Dressing Up for Shul

Dressing Up for Shul

Dear Cantor Herschel Fox, 

I'm glad to read your thoughts on Parshat Tetzaveh and about "dressing up in shul", in the Valley Beth Shalom Weekly Update 2/6/2014. *

What do I think? you ask, about dressing up for shul.

Being a temple musician at various shuls, and 'serving both G*d with joy', and the Jewish people, I am one of first leaders to arrive and last to leave. About 100 people, mostly women, dance past me, as I stand by the bima and see most everyone who is present in the congregation. 

No one is dressed "too informally", with rare exception. A few women wear pants. It has made me a little sad to view the women who could not 'dress up' more for Shabbat in synagogue.  (Am I guilty of 'judging', which has no purpose?)   I notice when these women recently have switched to skirts/dresses. With awareness I say something affirmative to them, acknowledging the change and how lovely they look. The people who wear less dressed up clothes, I believe, are just as spiritually focused as I am, with kavanah to pray in community, and they do!  What they wear does not make a difference to their prayer.  We are ALL B'Tzelem Elokim, created in G*d's image, and equal in G*d's Presence.

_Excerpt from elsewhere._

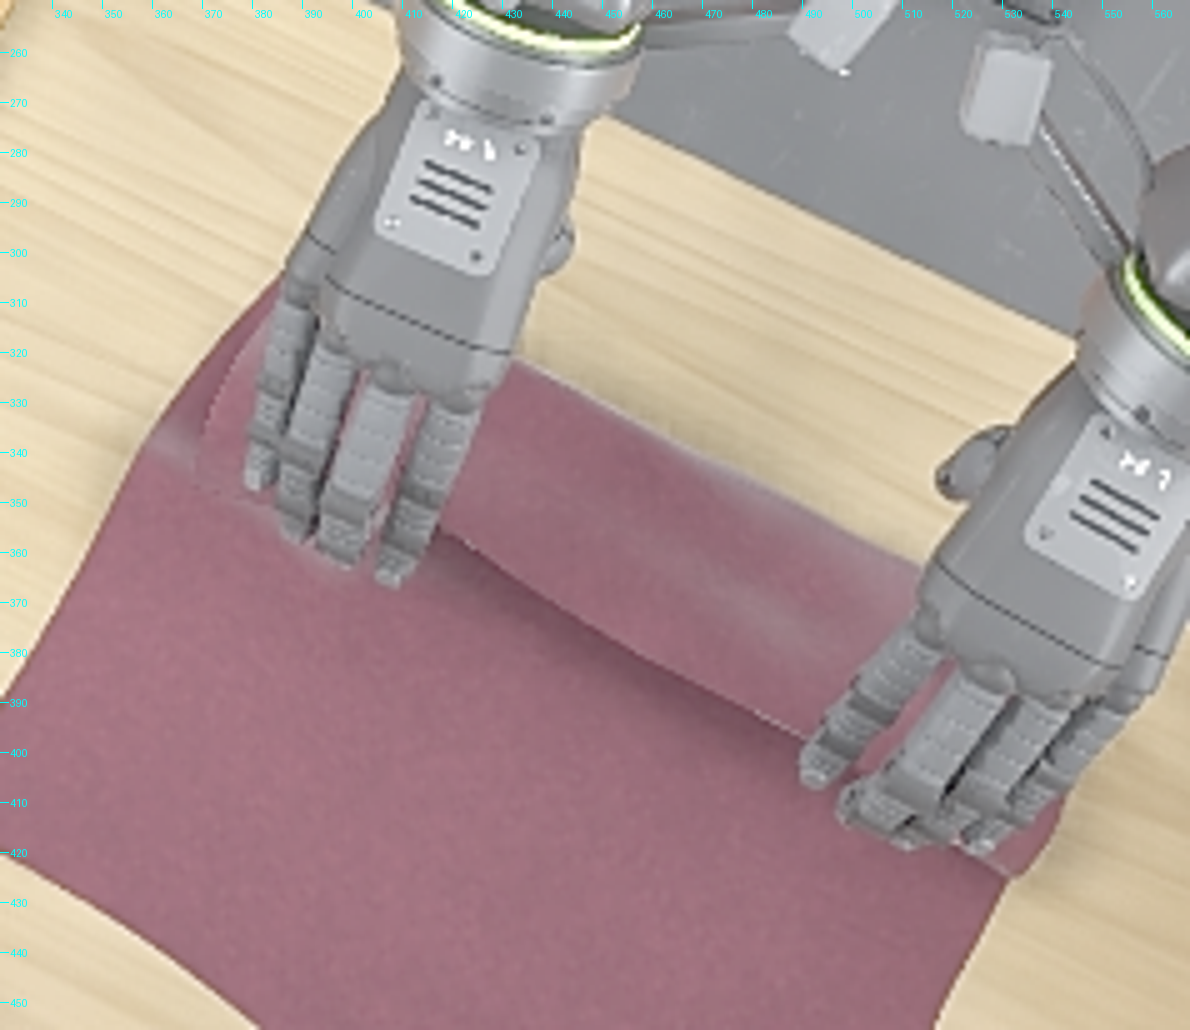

When my daughter, Aviva, lived on this west coast growing up, and was going to wear jeans to shul, I would have preferred she did not wear jeans, and told her so, but it was more important to me that she was in shul, and I told her that.  As a young mother, Aviva continues to go to shul, and with her family, and I am grateful. Baruch Hashem. 

I'm not tuned into 'fashion' thus that is a non-issue for me. My clothes may be decades old. Personally, I always wear fabrics that I find right for me; in shul, simple purple silk tops are my favorite. When I am not serving as a temple musician, as a congregant on a cool day I may wear my comfortable purple corduroy skirt. Last week in Parshat Terumah and reading about the Mishkon, I also wore crimson and purple velvet, a little more dressy. (Sniut / modest for me, no short 'revealing' cocktail dresses.) Sometimes I tell people why I'm dressed as I am, because it makes me feel good to share spiritual intention and it's fun. When possible, I like to dress up as the Torah parsha. (You should see me as a menorah, and for Parshat Tetzaveh, I may wear miniature decorative metal pomegranates and bells.)  I believe my inner values are aligned with my outer appearance.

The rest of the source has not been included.